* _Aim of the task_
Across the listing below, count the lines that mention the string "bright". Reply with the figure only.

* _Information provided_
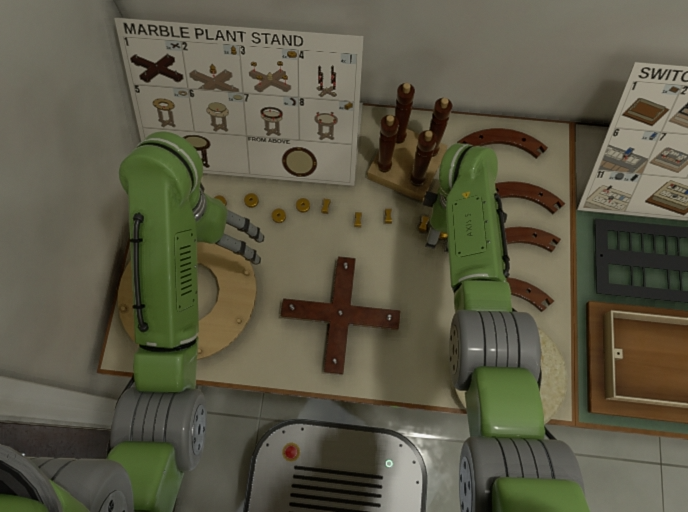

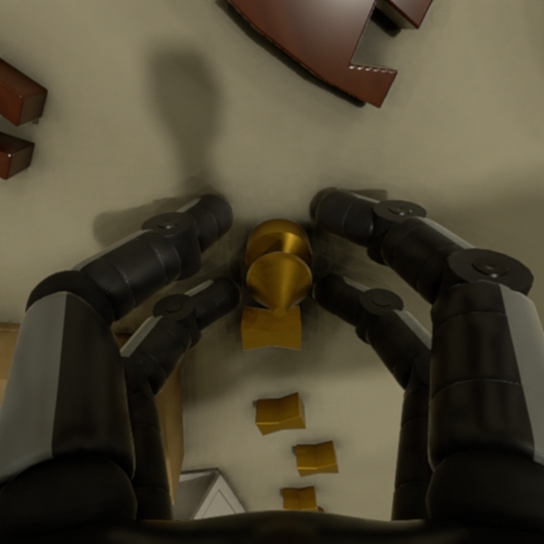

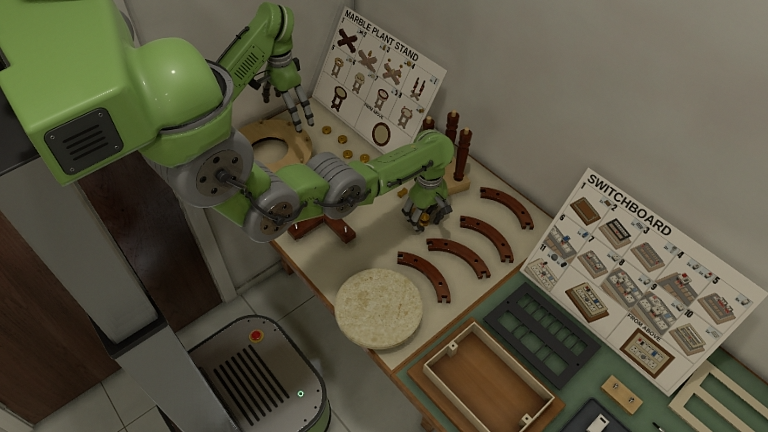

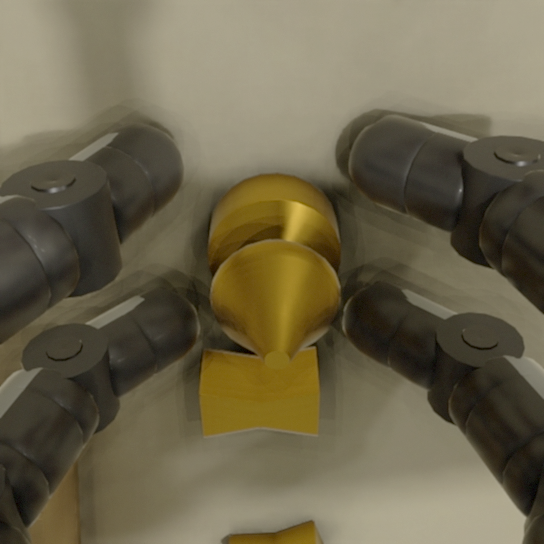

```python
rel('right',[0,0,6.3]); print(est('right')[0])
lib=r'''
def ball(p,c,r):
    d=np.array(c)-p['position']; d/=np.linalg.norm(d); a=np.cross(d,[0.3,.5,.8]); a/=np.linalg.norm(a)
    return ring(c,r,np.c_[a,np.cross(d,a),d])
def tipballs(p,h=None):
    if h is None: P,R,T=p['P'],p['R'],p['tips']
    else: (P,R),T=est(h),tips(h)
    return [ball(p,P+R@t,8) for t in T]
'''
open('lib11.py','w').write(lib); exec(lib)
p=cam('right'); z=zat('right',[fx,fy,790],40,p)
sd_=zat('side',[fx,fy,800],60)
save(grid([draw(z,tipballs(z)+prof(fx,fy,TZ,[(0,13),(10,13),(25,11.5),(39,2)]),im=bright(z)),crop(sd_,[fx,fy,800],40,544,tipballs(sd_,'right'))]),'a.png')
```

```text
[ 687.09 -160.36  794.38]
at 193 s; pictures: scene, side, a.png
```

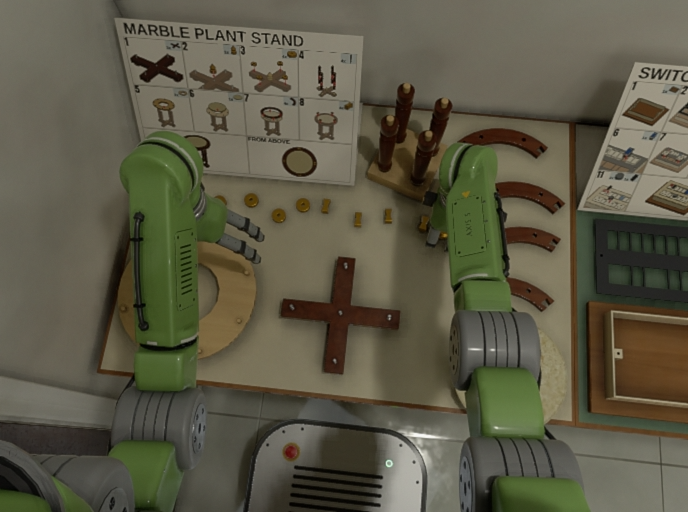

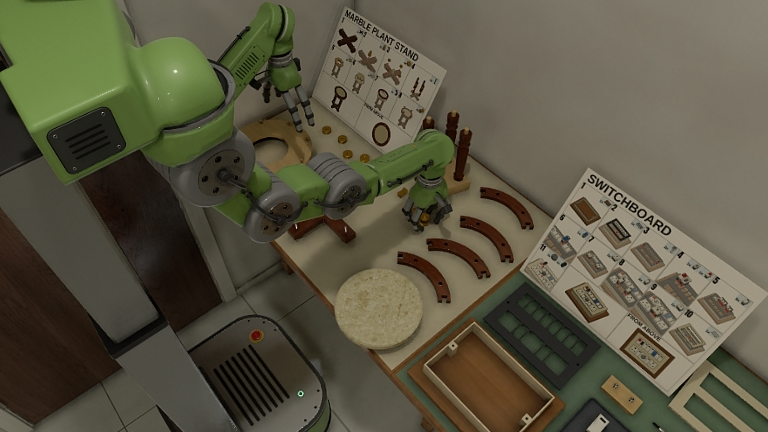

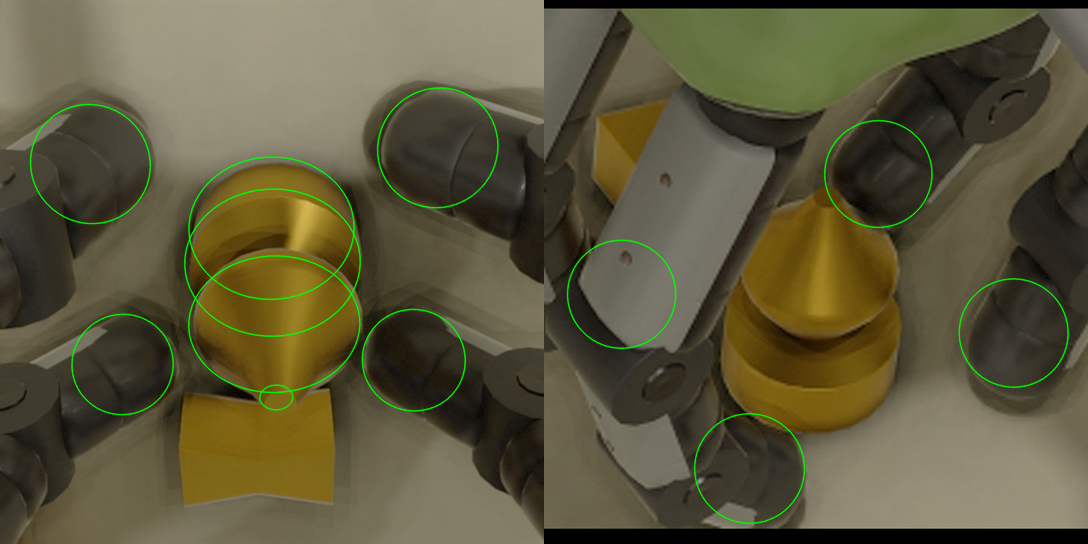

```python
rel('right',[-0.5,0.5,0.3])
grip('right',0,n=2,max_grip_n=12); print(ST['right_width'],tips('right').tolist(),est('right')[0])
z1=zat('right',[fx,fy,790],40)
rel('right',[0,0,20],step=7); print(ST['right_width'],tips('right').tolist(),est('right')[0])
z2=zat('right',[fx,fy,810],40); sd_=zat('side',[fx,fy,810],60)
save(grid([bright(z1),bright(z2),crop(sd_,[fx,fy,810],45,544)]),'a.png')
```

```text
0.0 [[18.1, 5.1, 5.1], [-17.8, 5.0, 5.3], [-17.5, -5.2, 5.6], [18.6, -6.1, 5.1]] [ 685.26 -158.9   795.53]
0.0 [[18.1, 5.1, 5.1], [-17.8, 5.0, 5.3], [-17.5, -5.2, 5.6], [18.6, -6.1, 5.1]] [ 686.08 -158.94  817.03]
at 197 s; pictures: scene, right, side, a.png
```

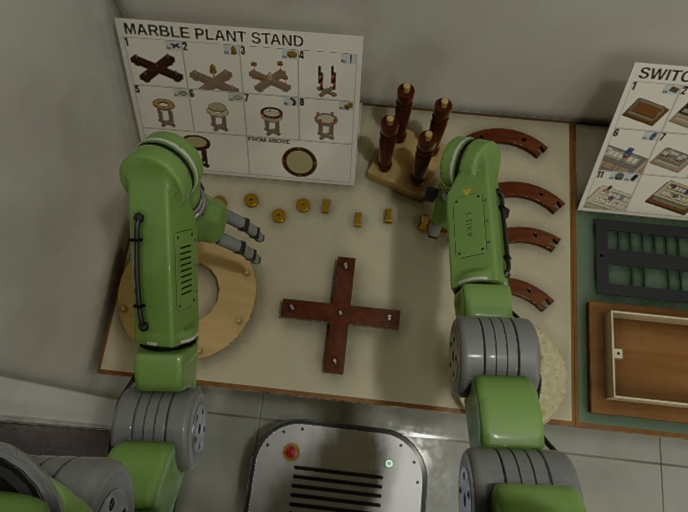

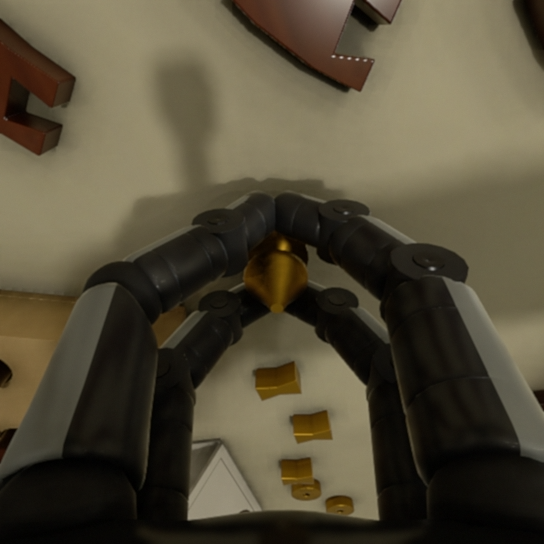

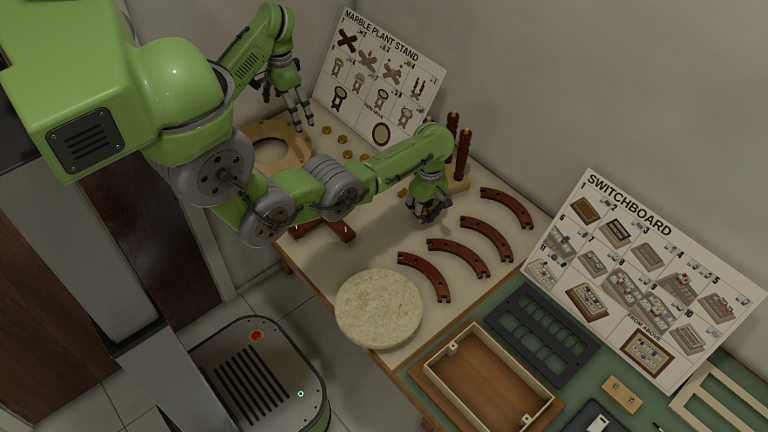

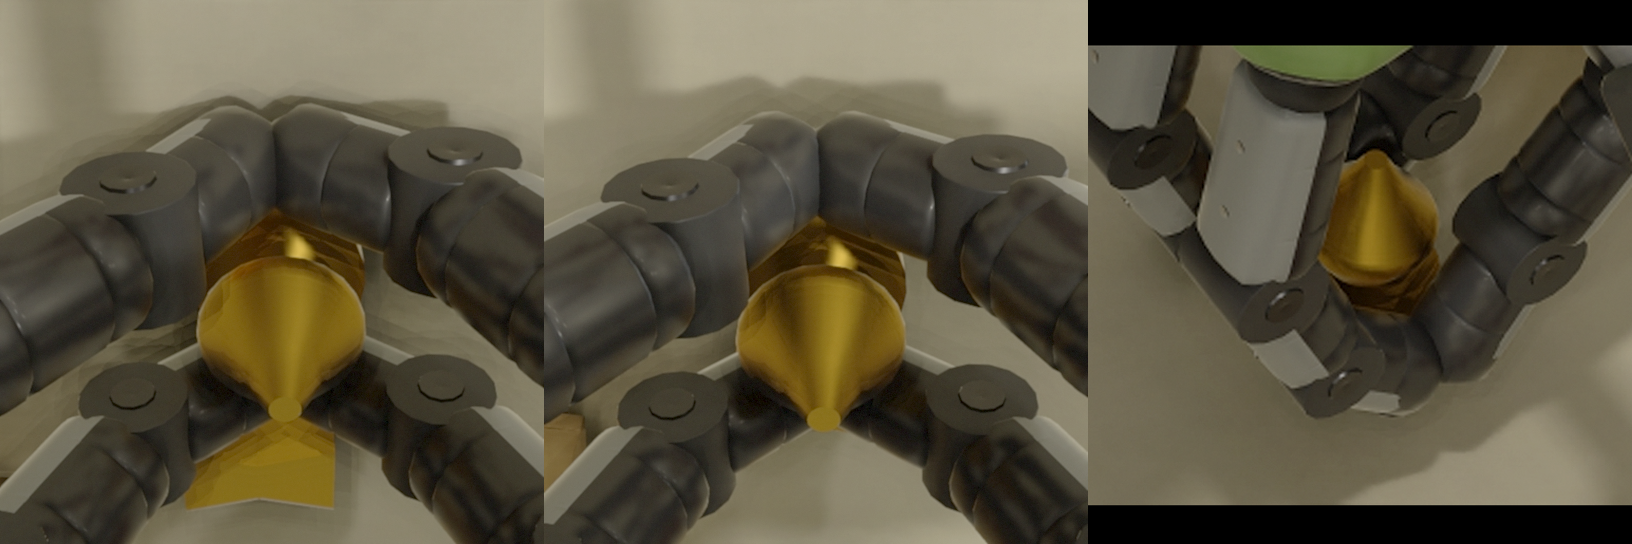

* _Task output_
2